Editor's Notebook: Illinois is changing. That may be a difficult reality for some to accept
The picture of the mosque shown on the network news that terrible week of September 11 looked familiar. And for good reason. Just last summer, Illinois Issues featured the Mosque Foundation in the southwest suburban community of Bridgeview, part of the magazine’s ongoing series of assessments on social and cultural shifts in our state.

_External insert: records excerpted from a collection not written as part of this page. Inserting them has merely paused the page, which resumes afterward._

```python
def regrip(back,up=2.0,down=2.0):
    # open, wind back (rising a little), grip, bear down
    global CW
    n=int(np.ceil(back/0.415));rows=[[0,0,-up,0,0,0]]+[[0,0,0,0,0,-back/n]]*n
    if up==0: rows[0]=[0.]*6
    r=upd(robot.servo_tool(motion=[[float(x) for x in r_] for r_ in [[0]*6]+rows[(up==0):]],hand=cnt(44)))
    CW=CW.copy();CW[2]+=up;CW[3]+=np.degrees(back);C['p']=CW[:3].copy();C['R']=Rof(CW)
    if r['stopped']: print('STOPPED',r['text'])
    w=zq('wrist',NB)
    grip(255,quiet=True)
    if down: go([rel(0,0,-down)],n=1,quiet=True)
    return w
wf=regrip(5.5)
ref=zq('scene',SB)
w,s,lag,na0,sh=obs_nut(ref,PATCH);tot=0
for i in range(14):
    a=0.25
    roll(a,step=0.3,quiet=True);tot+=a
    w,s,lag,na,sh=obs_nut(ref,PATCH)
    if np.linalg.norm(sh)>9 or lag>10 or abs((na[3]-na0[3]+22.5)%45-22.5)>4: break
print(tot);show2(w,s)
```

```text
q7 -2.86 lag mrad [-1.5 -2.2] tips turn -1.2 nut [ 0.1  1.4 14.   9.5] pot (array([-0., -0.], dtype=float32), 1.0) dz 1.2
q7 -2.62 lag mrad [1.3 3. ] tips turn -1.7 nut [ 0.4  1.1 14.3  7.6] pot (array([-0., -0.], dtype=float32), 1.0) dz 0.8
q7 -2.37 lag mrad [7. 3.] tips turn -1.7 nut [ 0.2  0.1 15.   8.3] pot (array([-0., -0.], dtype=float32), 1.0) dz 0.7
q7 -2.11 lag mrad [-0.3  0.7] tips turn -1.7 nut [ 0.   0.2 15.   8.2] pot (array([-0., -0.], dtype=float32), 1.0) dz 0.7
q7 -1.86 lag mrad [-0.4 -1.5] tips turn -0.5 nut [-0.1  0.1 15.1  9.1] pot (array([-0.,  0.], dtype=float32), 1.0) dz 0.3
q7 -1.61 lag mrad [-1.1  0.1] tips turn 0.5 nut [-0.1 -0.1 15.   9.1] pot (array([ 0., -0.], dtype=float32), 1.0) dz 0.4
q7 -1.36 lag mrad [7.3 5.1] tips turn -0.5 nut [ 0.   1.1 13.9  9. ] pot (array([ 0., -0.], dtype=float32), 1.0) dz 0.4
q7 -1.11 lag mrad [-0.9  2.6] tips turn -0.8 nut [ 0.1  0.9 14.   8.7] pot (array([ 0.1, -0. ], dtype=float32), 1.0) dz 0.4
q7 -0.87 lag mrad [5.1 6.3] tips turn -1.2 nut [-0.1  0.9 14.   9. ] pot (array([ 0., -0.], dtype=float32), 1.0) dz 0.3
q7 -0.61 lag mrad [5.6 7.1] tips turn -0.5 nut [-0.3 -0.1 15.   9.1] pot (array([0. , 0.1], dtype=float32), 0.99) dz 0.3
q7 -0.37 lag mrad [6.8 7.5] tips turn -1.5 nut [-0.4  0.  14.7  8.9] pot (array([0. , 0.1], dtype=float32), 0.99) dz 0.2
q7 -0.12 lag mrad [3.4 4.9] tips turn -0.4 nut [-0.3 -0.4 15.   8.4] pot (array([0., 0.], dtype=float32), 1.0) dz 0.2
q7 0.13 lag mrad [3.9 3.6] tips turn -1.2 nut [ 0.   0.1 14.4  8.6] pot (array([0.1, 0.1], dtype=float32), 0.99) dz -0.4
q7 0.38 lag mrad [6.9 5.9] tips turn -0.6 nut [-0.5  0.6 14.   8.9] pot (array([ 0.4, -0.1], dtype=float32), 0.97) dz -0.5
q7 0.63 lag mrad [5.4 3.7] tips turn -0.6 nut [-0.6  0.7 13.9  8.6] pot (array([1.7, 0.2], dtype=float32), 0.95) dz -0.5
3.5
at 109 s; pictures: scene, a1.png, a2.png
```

Now, unfortunately, the world was taking our measure, too. NBC showed a carload of kids driving past the Bridgeview mosque, shouting and waving an American flag. Alongside this image was another: a young Illinois mother, wearing head covering as required by her Islamic faith, on a sidewalk with her children. Out of fear for their safety, it seems, Muslim mothers like her were choosing to keep their children home from school.
Maureen Foertsch McKinney, who reported and wrote the magazine’s in-depth look at Middle Eastern immigration in the southwest suburban region (see “Hotdogs and hummus,” June, page 14), says the truth is that many Arab Americans come to this country so that they can protect their children from violence in their homelands.
In the televised report, one Arab American noted that she has been here some 18 years now. What she didn’t say is that, most likely, this is longer than those flag-waving kids have been alive.
McKinney documented the tensions in previously all-white communities. “The suburbs to the southwest of Chicago,” she wrote, “have never been known for eagerness to embrace diversity. Nevertheless, diversity is beginning to embrace them.”
This may be a difficult reality for some. Our country has been a majority-white culture throughout most of its history. But the nation is changing. So is Illinois. It’s happening on a religious level, on a cultural level and on a racial level. And, not coincidentally, on a political level.
There is no question Islam is a growing religion in Illinois. And no question that the Arab population is growing in the southwest suburbs. In fact, that region accounts for almost a third of metropolitan Chicago’s approximately 150,000-strong Arab community, the nation’s third-largest.
This state’s Asian population is increasing, too. Stephanie Zimmermann writes in “Naperville, meet Asia” (see page 22) that the DuPage County community’s Asian and Pacific Islander population was 1,179 in 1980 and 4,133 in 1990. In 2000, when Asians were counted separately from Pacific Islanders, Zimmermann writes, “there were a whopping 12,380 Asians in Naperville, or about 9.6 percent of the total population.”
Naperville School District 203 counts among its students Indians, Pakistanis, Koreans, Chinese, Taiwanese, Japanese, Indonesians, Cambodians, Thais, Vietnamese and Laotians. “The world is changing,” Miriam Yeung, the district’s curriculum coordinator for the English as a Second Language Program, told Zimmermann.
Indeed, it is. Beardstown has added Spanish-speaking teachers to serve that downstate community’s growing Hispanic population. Lisa Kernek wrote last month that the town experienced a nearly 2,000 percent increase in its Hispanic population between 1990 and 2000, the steepest rise in the state, according to U.S. Census Bureau figures (see “Growing pains,” September, page 21).
What’s striking is that Beardstown is far from any major urban area. That is precisely the theme Dave McKinney develops in this month’s cover story, “The new immigrants,” which begins on page 16. An increasing number of immigrant families are sidestepping urban neighborhoods altogether. They’re settling instead in the smaller communities that dot the state. That means diversity is spreading throughout Illinois.
And, as we read in the columns on pages 6, 41 and 42, the reality of these social and cultural shifts will be reflected in the state’s political makeup.
Immigrants are not on the periphery of who we are. They are Illinois.